As ranging over the iterator_range creates string_views over an original string(or a null terminated string), this gets very lightweight, never generating unnecessary string allocations.
Just to compare using this split implementation but actually filling a vector we could do this:
int main() {
const regex r(" +");
vector<string_view> v;
v.reserve(10);
for (size_t i = 0; i < 1000000; ++i) {
copy(split("a b c", r), back_inserter(v));
v.clear();
}
}
This uses boost range copy algorithm to fill the vector in each iteration, the timing is:
real 0m1.002s
user 0m0.997s
sys 0m0.004s
As can be seen, no much difference in comparison with the optimized string_view output param version.
Note also there's a proposal for a std::split that would work like this.
For optimizations, in general, you want to avoid two things:
burning away CPU cycles for unnecessary stuff
waiting idly for something to happen (memory read, disk read, network read, ...)
The two can be antithetic as sometimes it ends up being faster computing something than caching all of it in memory... so it's a game of balance.
Let's analyze your code:
std::vector<std::string> split(const std::string &s){
static const std::regex rsplit(" +"); // only computed once
// search for first occurrence of rsplit
auto rit = std::sregex_token_iterator(s.begin(), s.end(), rsplit, -1);
auto rend = std::sregex_token_iterator();
// simultaneously:
// - parses "s" from the second to the past the last occurrence
// - allocates one `std::string` for each match... at least! (there may be a copy)
// - allocates space in the `std::vector`, possibly multiple times
auto res = std::vector<std::string>(rit, rend);
return res;
}
Can we do better ? Well, if we could reuse existing storage instead of keeping allocating and deallocating memory, we should see a significant improvement [1]:
// Overwrites 'result' with the matches, returns the number of matches
// (note: 'result' is never shrunk, but may be grown as necessary)

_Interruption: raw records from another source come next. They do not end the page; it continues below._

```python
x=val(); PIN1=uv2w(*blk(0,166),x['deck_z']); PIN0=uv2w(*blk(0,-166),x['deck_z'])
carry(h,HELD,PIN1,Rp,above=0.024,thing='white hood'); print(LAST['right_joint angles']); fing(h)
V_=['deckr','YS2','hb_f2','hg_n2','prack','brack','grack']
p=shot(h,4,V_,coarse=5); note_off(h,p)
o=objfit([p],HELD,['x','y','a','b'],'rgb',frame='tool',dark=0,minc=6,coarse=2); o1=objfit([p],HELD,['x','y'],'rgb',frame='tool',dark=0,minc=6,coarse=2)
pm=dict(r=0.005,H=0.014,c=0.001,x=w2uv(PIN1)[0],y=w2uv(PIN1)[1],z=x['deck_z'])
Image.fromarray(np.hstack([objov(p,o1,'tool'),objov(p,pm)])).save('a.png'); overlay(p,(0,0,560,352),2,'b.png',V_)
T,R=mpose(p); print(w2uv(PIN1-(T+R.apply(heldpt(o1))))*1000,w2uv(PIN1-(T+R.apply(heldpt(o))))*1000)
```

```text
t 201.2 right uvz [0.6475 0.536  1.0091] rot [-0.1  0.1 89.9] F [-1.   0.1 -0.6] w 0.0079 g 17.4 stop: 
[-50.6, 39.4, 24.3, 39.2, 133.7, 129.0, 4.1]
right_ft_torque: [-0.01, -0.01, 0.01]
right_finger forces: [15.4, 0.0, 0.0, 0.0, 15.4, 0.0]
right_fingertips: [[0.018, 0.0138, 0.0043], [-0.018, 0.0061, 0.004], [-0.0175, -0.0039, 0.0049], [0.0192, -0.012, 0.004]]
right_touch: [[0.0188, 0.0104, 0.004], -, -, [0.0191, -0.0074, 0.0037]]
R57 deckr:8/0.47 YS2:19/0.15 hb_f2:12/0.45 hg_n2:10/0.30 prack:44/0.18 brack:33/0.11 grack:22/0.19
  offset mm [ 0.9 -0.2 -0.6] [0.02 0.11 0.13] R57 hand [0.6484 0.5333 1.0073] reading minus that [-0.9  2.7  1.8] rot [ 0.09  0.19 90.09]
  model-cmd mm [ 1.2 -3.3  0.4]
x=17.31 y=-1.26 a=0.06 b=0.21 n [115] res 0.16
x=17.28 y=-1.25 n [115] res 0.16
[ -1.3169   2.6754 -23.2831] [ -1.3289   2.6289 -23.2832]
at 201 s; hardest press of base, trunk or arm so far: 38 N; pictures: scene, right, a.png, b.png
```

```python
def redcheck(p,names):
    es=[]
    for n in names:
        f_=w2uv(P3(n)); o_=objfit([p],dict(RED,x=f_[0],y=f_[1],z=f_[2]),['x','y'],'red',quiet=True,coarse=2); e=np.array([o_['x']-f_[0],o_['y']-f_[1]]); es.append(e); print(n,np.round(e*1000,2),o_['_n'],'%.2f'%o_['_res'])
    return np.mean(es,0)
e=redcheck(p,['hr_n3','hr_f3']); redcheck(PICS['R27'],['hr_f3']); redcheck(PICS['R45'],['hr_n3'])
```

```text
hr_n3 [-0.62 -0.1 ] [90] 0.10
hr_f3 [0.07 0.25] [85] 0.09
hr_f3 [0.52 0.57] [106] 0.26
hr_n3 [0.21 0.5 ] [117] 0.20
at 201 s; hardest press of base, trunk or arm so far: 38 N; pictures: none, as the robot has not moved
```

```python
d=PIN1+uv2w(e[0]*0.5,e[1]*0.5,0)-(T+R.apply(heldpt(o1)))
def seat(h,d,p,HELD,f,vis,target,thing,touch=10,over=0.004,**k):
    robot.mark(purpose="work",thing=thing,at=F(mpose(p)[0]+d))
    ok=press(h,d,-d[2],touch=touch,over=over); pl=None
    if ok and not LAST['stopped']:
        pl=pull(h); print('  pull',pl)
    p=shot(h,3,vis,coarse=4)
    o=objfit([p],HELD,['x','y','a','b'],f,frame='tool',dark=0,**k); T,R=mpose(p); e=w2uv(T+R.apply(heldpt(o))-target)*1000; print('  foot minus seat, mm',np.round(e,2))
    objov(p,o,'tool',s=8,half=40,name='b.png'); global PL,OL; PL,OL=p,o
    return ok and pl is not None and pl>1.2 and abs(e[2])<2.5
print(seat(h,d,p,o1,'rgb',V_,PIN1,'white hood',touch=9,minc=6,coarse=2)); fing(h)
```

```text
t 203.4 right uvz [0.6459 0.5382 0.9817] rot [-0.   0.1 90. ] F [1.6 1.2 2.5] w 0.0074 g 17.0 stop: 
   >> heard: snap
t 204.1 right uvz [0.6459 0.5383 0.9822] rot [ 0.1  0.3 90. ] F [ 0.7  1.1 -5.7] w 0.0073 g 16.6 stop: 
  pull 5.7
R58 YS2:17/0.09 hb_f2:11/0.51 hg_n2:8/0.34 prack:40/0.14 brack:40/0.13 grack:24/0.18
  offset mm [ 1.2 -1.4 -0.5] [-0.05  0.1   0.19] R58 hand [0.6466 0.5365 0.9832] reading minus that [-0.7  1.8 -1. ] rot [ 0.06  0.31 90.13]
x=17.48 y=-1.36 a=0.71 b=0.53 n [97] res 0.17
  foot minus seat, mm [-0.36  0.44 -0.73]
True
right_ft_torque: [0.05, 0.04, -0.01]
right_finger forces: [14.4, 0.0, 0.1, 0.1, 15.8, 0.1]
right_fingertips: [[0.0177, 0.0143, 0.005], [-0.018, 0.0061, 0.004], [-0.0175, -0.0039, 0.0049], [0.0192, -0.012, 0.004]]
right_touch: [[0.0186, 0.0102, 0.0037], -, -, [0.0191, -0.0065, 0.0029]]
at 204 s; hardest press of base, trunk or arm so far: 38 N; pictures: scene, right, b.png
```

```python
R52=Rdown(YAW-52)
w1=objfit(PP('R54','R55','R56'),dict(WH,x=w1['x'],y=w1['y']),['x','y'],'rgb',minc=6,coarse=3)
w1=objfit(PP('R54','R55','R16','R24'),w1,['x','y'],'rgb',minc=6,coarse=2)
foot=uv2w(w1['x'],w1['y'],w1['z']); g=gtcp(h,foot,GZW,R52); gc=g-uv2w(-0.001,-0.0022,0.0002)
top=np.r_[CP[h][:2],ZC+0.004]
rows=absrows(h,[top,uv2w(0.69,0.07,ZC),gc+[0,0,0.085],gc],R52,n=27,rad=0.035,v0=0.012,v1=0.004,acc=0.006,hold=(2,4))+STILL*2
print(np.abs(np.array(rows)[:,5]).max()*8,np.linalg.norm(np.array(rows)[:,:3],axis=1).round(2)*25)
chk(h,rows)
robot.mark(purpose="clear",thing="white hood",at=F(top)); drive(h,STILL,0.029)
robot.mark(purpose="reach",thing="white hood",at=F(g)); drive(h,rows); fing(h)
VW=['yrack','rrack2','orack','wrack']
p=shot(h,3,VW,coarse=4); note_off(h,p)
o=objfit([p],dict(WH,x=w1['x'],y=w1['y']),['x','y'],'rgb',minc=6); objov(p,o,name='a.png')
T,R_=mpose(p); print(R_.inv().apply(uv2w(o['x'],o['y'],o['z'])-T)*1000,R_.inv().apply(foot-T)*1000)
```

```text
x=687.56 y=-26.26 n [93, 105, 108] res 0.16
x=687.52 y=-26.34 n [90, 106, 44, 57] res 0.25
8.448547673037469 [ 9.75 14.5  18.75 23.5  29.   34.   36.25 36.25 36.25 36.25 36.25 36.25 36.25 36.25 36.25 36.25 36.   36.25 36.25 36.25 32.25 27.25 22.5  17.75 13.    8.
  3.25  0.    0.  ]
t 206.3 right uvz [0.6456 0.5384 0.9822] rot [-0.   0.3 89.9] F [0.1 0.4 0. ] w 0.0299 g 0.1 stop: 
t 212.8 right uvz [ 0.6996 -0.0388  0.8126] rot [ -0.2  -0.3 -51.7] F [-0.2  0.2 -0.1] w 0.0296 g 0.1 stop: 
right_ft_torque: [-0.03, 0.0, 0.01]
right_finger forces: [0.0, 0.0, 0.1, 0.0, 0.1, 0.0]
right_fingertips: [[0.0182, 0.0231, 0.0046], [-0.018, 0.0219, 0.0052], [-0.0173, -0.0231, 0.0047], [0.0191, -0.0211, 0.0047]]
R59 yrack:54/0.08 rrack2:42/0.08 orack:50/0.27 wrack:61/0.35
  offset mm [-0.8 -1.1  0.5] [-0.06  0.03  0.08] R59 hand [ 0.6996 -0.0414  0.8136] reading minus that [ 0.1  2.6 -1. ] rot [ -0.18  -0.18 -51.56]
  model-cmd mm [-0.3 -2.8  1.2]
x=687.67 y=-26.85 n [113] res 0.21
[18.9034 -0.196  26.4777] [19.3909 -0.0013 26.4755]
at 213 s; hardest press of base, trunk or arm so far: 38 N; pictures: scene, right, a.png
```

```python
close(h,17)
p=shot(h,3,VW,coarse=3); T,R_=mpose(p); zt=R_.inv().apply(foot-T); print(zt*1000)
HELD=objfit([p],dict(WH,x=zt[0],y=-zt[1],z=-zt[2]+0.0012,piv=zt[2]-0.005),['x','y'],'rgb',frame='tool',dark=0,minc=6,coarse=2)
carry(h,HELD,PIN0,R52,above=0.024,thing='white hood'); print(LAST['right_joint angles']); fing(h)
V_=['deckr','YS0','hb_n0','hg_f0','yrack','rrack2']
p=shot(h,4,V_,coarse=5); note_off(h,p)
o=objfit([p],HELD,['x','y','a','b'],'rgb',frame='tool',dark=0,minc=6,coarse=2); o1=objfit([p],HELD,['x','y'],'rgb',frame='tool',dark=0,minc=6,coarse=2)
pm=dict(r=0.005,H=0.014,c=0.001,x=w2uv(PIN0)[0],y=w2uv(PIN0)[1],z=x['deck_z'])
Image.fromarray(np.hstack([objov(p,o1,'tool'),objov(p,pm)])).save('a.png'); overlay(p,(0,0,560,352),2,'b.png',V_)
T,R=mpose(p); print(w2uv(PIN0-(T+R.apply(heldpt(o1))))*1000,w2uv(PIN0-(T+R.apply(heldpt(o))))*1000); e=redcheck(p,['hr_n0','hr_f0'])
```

size_t split(std::string const& s, std::vector<std::string>& result){
static const std::regex rsplit(" +"); // only computed once
auto rit = std::cregex_token_iterator(s.begin(), s.end(), rsplit, -1);
auto rend = std::cregex_token_iterator();
size_t pos = 0;
// As long as possible, reuse the existing strings (in place)
for (size_t max = result.size();
rit != rend && pos != max;
++rit, ++pos)
{
result[pos].assign(rit->first, rit->second);
}
// When more matches than existing strings, extend capacity
for (; rit != rend; ++rit, ++pos) {
result.emplace_back(rit->first, rit->second);
}
return pos;
} // split
In the test that you perform, where the number of submatches is constant across iterations, this version is unlikely to be beaten: it will only allocate memory on the first run (both for rsplit and result) and then keep reusing existing memory.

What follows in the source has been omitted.